Mitchell, E.D., jr. 1975. Parallelism and convergence in the evolution of the otariidae and phocidae. In Biology of the Seal, p. 12-26.

Monday, November 2, 2009

New lower jaw of the extinct lipotid Parapontoporia

Before I dive back into fossil odobenids, I'd like to show off something I just finished preparing. I collected this specimen from underwater in July in Santa Cruz County; I arrived at the exposure several days after I initially discovered it and coated it with vinac. Unfortunately, upon my return when I intended to collect it, the tide wasn't low enough; the specimen was exposed on the apron of a cliff, and was about 6" underwater. Unfortunately, I was there at low tide, and in the intervening days, the sand on the beach had locally eroded, allowing waves to go *just* a bit higher on this 5m stretch of beach.

Oblique view of the lower jaw of Parapontoporia wilsoni.

Anyway, after forty minutes of carving out a pedestal, cursing like mad because I thought I was going to destroy the fossil, and being investigated (and probably secretly laughed at) by a sea otter and a sea lion, I decided to undercut the pedestal. The pedestal was about 14" long and 5" wide, and I was worried that it might crack in half during undercutting - any bone exposed in that crack might fall out (and be swept away by the surf), and then I wouldn't be able to connect the bone from the two pieces of the pedestal back together. Needless to say I was shocked (and endlessly pleased) when the pedestal popped off perfectly.

Dorsal aspect of the fused dentaries of Parapontoporia wilsoni.

Lateral aspect of the fused dentaries of Parapontoporia wilsoni.

Parapontoporia is a very conspicuous member of late Neogene marine vertebrate assemblages in California and Baja California, and has also been reported from Japan.

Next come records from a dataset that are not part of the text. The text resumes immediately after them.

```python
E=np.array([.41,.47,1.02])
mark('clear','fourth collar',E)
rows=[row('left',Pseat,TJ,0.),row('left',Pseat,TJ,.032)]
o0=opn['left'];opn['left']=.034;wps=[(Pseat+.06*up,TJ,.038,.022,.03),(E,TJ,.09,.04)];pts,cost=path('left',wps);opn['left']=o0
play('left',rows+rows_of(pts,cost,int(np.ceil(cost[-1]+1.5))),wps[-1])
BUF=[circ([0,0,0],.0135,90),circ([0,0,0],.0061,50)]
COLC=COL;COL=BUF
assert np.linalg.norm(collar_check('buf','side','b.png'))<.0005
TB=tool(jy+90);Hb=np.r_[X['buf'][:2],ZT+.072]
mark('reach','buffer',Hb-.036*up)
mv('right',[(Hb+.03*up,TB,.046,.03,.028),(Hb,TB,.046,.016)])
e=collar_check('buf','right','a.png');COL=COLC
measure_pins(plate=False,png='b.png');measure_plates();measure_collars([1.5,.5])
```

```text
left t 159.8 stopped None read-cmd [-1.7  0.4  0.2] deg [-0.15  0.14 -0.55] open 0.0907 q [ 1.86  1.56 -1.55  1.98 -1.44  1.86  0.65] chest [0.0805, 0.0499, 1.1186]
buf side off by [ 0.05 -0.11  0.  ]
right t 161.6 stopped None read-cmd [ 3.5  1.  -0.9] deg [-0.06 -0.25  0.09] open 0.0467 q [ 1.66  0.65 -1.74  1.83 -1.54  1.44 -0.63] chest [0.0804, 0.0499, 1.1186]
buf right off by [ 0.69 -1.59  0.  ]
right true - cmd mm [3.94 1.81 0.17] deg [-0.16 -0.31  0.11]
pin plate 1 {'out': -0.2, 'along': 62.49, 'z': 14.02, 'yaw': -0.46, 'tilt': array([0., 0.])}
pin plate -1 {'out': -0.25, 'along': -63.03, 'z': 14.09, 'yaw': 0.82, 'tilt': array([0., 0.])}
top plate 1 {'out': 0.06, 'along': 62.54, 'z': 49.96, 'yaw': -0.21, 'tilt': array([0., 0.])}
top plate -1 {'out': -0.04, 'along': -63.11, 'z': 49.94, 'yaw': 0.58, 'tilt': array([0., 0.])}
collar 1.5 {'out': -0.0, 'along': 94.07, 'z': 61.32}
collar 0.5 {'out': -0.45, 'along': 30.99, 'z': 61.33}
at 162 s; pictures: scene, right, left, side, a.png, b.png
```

In California, it is known from late Miocene (Tortonian - 9 Ma) through late Pliocene (Piacenzian - 2 Ma) strata, including the San Mateo, San Diego, Capistrano, Pismo , Purisima , and Wilson Grove Formations. Three species are known - Parapontoporia pacifica from the late Miocene Almejas Formation of Baja (Barnes, 1984), Parapontoporia wilsoni from the Mio-Pliocene Purisima Formation (Barnes, 1985), and Parapontoporia sternbergi from the San Diego Formation (Barnes, 1985).

The cranium and jaws of Parapontoporia sternbergi, on display at the San Diego Natural History Museum.
Since description, P. pacifica is still only known from one partial cranium, while P. sternbergi is now represented by about a dozen well preserved crania, and several nearly complete lower jaws. While only the partial holotypic cranium of Parapontoporia wilsoni has been described, however, there are now probably around two dozen crania known, in addition to around 50-75 periotics. Only two lower jaws are known, though - one crappy fragment at UCMP, and a neat (but highly abraded) fragment of an articulated rostrum with teeth at CAS. Two more well preserved jaws are known, both from the early Pliocene of the Purisima - one I collected with my girlfriend in 2006, and the specimen I collected this summer. The 2006 specimen has one tooth, but is better preserved than this specimen.
This specimen may not represent P. wilsoni; the P. wilsoni holotype is about a million years older, and it is certainly possible that crania from this stratum represent P. sternbergi due to their younger age; description of material from the San Mateo Formation is needed to investigate this further. In fact, a huge body of fossils of Parapontoporia need to be described.
Closeup of the teeth of the new jaw of Parapontoporia wilsoni.

Parapontoporia was originally named for its similarity to the extant La Plata River dolphin, or Franciscana (Pontoporia blainvillei; Barnes, 1984, 1985). However, subsequent studies have placed it within the Lipotidae, as the sister taxon of the now extinct Yangtze River Dolphin (Lipotes vexillifer; Geisler and Sanders, 2003; Muizon, 1988), which was only described in 1918. Parapontoporia has an extremely long rostrum and mandibular symphysis, and *may* have the most teeth of any mammal (which, if it isn't Parapontoporia, I'm sure it's some kind of eurhinodelphid or other longirostrine odontocete from the Chesapeake Group of the east coast).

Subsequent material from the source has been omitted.